Rice grain quality is composed of many components, among which appearance quality is one of the critical factors affecting market value [23]. The appearance quality is usually judged by GL, GW, and the percentage of chalky grain and endosperm transparency. The target region of this study exhibited significant effects on GW, RLW and TGW, with the IRBB52 allele increasing GW and TGW but reducing RLW. In previous studies using the same rice cross, this region was also reported to affect endosperm transparency with the reducing allele derived from IRBB52 [24]. It is worth noting that this region also controlled HD with the IRBB52 allele promoting heading. Pleiotropism of heading date genes on yield traits has been frequently observed, including Ghd7, DTH8/Ghd8, RFT1, HD1 and HD2 [7,8,9,10,11,12]. Nevertheless, no study assessing the pleiotropic effect of heading date genes on grain appearance quality in rice has been reported. The qGS11 region is a good target for analyzing the genetic relationship between HD and appearance quality.

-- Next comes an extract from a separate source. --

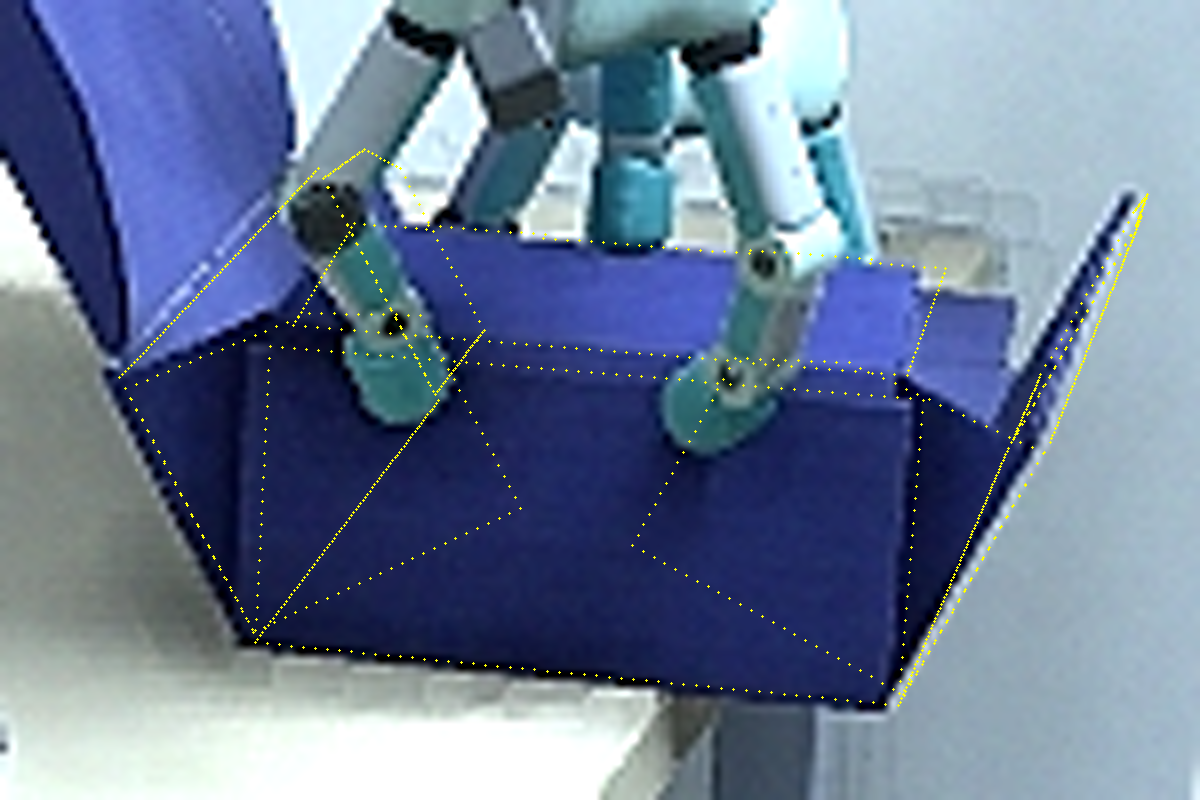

Four of the cloned genes for HD were located on chromosome 11, including RCN1, Os11g0187200, OsFKF1 and DHD1. RCN1 had effects on HD and grain panicles. The overexpression of RCN1 delayed flowering and increased the spikelet number. RCN-knockdown plants exhibited small panicles with reduced branches [25]. DHD1 interacted with OsHAP5C/D to delay heading by suppressing EHd1, Hd3a and RFT1. Compared to the wild-type lines, the plant height, panicle length, primary branching and secondary branching of overexpression lines were significantly increased, while the tiller number and grain weight were not changed [26]. OsFKF1 delayed heading, decreased grain number, and increased panicle number, spikelet fertility and grain weight [27]. It is noteworthy that an association between delayed heading and enhanced grain yield was commonly observed [28,29,30,31], whereas early flowering is required for double-season cropping and for growing in the northernmost cultivation area [32,33,34]. The small but stable additive effect of the qGS11 region on HD may be utilized for fine-tuning the growth duration.

5. Conclusions

Two QTL clusters for grain size and shape in rice were mapped in the 13.2 Mb RM167–RM287 interval on chromosome 11. One of them, qGS11, was located in the 1.4 Mb interval RM167–EL5428, having a relatively large effect on grain width and weight and a smaller effect on grain length. This QTL had a consistent effect across different environments, making it a good candidate for gene cloning.